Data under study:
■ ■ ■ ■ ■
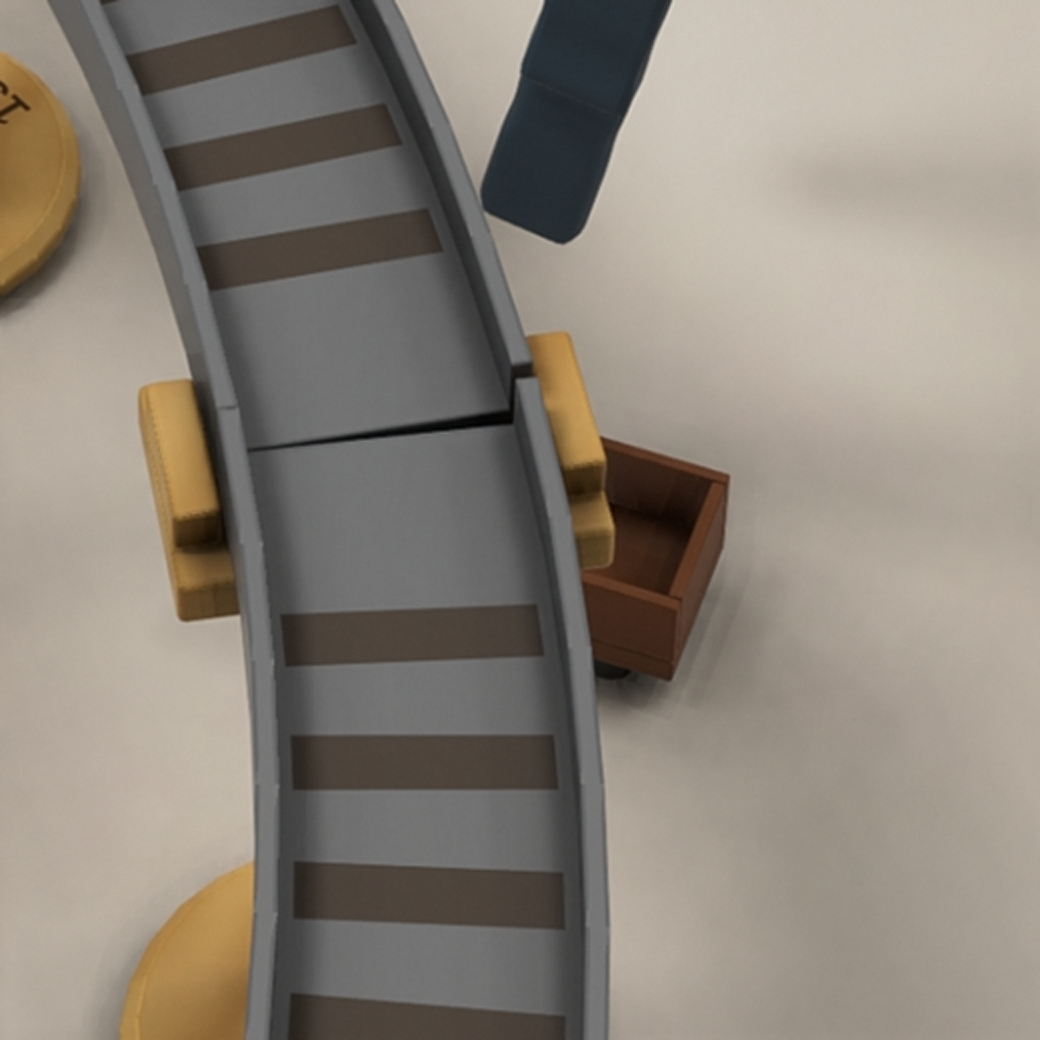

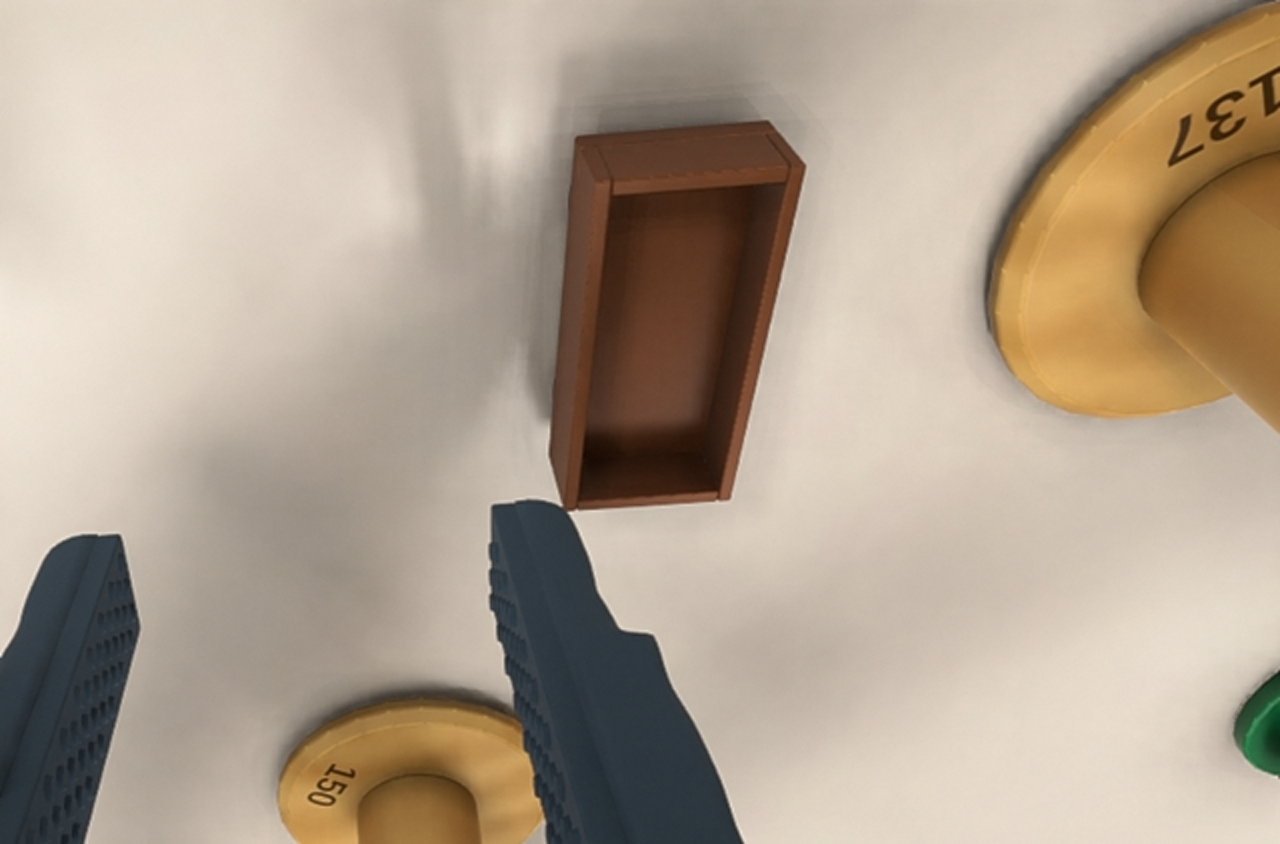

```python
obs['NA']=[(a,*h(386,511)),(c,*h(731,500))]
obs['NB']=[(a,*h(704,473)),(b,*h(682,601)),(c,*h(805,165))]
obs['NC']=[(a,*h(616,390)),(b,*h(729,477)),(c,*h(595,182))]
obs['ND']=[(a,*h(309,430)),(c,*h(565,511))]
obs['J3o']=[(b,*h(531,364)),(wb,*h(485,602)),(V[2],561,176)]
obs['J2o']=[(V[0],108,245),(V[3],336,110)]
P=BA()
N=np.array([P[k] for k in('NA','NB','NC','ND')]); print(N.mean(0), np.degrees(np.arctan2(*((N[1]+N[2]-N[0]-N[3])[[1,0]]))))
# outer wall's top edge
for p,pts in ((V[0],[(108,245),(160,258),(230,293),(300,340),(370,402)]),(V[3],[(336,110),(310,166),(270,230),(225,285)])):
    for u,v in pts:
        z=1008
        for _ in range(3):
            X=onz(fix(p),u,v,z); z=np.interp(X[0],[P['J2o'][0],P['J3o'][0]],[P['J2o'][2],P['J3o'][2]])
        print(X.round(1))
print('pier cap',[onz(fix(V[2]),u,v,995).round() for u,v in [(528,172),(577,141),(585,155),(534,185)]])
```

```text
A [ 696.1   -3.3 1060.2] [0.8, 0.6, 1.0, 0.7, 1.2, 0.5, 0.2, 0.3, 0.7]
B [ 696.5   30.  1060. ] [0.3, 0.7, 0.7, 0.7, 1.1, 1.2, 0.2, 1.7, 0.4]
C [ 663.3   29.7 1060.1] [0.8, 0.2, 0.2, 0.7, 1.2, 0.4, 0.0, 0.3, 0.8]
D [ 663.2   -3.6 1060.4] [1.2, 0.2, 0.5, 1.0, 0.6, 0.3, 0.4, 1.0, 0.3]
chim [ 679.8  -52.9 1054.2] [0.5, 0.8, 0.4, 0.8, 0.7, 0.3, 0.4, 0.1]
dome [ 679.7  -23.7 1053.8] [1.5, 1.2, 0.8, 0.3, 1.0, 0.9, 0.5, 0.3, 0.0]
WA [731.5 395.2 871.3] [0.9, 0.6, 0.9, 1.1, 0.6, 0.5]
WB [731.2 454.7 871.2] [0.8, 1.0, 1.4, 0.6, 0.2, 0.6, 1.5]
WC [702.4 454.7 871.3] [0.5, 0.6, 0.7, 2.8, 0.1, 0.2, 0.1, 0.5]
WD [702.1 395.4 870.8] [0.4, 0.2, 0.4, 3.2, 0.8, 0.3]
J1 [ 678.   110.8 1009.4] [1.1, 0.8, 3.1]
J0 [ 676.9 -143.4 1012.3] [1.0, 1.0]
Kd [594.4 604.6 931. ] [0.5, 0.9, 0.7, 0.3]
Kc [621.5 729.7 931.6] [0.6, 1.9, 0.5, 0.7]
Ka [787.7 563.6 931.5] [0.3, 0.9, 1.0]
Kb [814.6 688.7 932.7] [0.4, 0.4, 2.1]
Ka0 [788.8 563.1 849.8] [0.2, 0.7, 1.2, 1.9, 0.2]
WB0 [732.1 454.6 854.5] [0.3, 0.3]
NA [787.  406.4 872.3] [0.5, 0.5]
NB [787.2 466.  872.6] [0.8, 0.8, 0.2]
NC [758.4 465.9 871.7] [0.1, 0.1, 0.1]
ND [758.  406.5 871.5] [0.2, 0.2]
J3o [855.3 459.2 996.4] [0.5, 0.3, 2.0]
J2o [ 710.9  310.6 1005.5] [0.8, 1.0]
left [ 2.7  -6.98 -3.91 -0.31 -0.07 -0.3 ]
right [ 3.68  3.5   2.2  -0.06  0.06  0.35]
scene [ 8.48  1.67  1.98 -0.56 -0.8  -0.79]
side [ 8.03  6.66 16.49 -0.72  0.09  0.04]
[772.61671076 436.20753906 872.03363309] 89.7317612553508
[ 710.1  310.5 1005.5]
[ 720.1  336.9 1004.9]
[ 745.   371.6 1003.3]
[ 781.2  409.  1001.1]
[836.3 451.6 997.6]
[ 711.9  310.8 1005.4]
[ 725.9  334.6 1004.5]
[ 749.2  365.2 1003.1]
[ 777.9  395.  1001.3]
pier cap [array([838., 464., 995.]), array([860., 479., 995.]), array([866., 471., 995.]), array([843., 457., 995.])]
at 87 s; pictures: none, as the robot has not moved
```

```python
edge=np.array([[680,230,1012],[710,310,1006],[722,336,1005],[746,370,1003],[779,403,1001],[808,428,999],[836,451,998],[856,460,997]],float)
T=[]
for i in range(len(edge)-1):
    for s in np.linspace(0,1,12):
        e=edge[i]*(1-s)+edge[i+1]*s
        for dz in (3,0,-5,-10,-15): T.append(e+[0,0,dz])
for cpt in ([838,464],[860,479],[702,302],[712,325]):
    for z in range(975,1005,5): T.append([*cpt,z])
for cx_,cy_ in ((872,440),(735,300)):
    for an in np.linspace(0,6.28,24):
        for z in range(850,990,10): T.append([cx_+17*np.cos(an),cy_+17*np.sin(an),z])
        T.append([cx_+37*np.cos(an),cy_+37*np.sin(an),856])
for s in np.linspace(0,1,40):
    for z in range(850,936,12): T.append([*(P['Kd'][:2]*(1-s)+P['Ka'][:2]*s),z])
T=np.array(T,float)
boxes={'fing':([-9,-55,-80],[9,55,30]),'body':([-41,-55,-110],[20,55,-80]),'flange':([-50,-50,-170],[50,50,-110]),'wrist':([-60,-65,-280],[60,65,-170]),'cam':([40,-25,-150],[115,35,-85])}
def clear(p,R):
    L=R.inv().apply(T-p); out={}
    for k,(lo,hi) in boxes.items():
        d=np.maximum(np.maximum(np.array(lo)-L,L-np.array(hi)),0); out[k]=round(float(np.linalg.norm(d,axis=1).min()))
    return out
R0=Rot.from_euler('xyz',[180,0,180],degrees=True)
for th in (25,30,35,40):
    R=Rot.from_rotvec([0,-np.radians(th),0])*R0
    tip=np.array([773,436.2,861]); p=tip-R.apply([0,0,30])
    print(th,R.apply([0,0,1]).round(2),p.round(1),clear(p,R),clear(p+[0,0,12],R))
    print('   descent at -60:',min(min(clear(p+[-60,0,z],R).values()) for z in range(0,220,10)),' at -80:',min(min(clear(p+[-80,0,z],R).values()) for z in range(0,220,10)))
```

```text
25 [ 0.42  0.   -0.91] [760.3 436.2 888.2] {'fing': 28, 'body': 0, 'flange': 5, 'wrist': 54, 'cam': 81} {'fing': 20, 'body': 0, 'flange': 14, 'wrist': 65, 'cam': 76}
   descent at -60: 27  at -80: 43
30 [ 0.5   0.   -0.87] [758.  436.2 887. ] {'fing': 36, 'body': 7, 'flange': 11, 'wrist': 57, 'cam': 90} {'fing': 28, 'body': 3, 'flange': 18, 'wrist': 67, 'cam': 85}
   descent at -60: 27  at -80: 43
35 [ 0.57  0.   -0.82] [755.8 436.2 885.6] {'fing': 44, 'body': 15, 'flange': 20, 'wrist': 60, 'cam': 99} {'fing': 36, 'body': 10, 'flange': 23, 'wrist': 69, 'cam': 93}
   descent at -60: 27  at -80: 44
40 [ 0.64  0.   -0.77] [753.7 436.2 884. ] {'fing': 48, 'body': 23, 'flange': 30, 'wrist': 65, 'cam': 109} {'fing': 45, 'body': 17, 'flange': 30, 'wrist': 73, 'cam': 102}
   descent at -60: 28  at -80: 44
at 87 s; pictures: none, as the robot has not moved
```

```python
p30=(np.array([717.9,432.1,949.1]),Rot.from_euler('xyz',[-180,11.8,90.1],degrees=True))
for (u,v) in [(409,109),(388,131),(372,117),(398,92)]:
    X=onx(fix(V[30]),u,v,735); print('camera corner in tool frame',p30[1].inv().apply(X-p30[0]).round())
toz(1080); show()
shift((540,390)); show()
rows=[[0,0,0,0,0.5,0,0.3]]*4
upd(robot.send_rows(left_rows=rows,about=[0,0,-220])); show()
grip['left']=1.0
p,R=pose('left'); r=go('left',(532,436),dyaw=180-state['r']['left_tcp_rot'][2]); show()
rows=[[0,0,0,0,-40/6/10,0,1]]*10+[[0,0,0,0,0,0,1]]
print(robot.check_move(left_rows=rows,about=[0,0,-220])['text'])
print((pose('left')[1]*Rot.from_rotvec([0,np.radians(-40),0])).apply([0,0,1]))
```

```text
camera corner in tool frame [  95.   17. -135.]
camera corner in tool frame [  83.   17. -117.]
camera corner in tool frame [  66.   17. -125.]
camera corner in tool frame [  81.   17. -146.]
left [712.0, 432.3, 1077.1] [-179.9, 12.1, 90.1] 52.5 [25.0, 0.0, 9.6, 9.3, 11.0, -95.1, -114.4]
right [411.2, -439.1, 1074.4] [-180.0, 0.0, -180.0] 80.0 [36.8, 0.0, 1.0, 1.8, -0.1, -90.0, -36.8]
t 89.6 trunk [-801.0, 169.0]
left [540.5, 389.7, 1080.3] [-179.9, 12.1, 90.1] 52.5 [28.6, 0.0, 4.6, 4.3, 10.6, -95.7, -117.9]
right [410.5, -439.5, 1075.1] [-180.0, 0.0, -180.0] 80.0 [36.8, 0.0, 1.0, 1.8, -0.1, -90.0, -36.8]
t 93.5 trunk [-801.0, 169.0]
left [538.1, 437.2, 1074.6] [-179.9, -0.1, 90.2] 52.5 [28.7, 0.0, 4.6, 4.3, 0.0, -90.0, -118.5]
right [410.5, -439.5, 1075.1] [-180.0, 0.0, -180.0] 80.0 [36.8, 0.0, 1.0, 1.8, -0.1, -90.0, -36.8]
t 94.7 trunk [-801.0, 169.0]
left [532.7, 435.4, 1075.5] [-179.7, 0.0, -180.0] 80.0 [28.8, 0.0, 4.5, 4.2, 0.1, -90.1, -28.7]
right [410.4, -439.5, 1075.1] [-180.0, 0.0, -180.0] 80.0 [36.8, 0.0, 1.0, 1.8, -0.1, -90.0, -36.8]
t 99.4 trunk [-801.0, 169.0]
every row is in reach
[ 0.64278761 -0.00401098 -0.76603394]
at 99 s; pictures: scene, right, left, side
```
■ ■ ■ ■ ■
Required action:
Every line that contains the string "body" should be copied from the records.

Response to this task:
boxes={'fing':([-9,-55,-80],[9,55,30]),'body':([-41,-55,-110],[20,55,-80]),'flange':([-50,-50,-170],[50,50,-110]),'wrist':([-60,-65,-280],[60,65,-170]),'cam':([40,-25,-150],[115,35,-85])}
25 [ 0.42  0.   -0.91] [760.3 436.2 888.2] {'fing': 28, 'body': 0, 'flange': 5, 'wrist': 54, 'cam': 81} {'fing': 20, 'body': 0, 'flange': 14, 'wrist': 65, 'cam': 76}
30 [ 0.5   0.   -0.87] [758.  436.2 887. ] {'fing': 36, 'body': 7, 'flange': 11, 'wrist': 57, 'cam': 90} {'fing': 28, 'body': 3, 'flange': 18, 'wrist': 67, 'cam': 85}
35 [ 0.57  0.   -0.82] [755.8 436.2 885.6] {'fing': 44, 'body': 15, 'flange': 20, 'wrist': 60, 'cam': 99} {'fing': 36, 'body': 10, 'flange': 23, 'wrist': 69, 'cam': 93}
40 [ 0.64  0.   -0.77] [753.7 436.2 884. ] {'fing': 48, 'body': 23, 'flange': 30, 'wrist': 65, 'cam': 109} {'fing': 45, 'body': 17, 'flange': 30, 'wrist': 73, 'cam': 102}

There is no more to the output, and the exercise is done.